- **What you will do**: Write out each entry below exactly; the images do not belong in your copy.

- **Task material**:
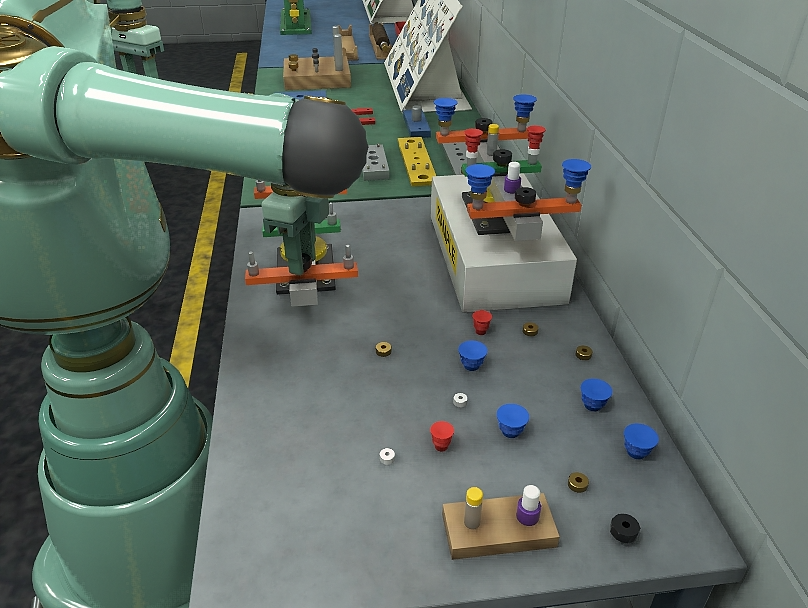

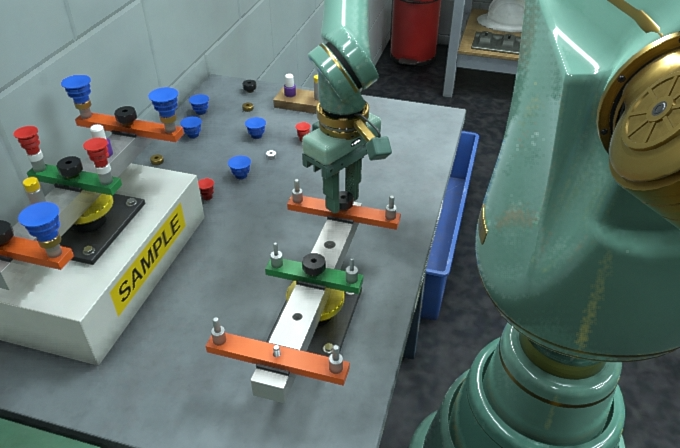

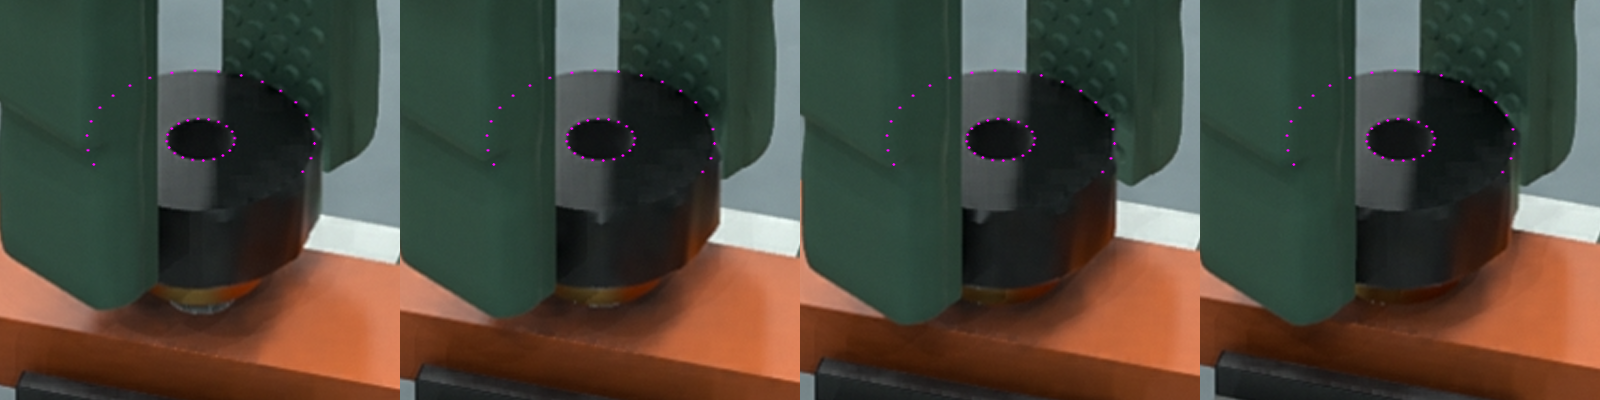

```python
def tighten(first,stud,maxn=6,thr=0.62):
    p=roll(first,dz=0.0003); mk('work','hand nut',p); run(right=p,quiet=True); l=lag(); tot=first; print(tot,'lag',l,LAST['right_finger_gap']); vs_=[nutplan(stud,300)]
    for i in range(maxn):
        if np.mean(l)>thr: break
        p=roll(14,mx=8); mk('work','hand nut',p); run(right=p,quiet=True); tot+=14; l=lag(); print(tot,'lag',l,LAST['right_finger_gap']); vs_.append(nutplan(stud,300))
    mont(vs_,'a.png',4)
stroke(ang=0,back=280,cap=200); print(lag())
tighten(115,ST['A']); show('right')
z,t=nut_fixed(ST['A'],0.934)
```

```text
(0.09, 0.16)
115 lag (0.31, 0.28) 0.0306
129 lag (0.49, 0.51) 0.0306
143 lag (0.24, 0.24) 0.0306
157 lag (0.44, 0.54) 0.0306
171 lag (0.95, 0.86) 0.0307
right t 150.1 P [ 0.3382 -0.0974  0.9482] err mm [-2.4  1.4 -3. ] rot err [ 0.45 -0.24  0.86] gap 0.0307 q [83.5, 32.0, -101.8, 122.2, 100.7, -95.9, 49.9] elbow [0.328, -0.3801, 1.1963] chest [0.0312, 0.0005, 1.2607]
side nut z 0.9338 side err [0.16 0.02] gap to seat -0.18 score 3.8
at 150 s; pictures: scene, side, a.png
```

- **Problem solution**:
```python
def tighten(first,stud,maxn=6,thr=0.62):
    p=roll(first,dz=0.0003); mk('work','hand nut',p); run(right=p,quiet=True); l=lag(); tot=first; print(tot,'lag',l,LAST['right_finger_gap']); vs_=[nutplan(stud,300)]
    for i in range(maxn):
        if np.mean(l)>thr: break
        p=roll(14,mx=8); mk('work','hand nut',p); run(right=p,quiet=True); tot+=14; l=lag(); print(tot,'lag',l,LAST['right_finger_gap']); vs_.append(nutplan(stud,300))
    mont(vs_,'a.png',4)
stroke(ang=0,back=280,cap=200); print(lag())
tighten(115,ST['A']); show('right')
z,t=nut_fixed(ST['A'],0.934)
```

```text
(0.09, 0.16)
115 lag (0.31, 0.28) 0.0306
129 lag (0.49, 0.51) 0.0306
143 lag (0.24, 0.24) 0.0306
157 lag (0.44, 0.54) 0.0306
171 lag (0.95, 0.86) 0.0307
right t 150.1 P [ 0.3382 -0.0974  0.9482] err mm [-2.4  1.4 -3. ] rot err [ 0.45 -0.24  0.86] gap 0.0307 q [83.5, 32.0, -101.8, 122.2, 100.7, -95.9, 49.9] elbow [0.328, -0.3801, 1.1963] chest [0.0312, 0.0005, 1.2607]
side nut z 0.9338 side err [0.16 0.02] gap to seat -0.18 score 3.8
at 150 s; pictures: scene, side, a.png
```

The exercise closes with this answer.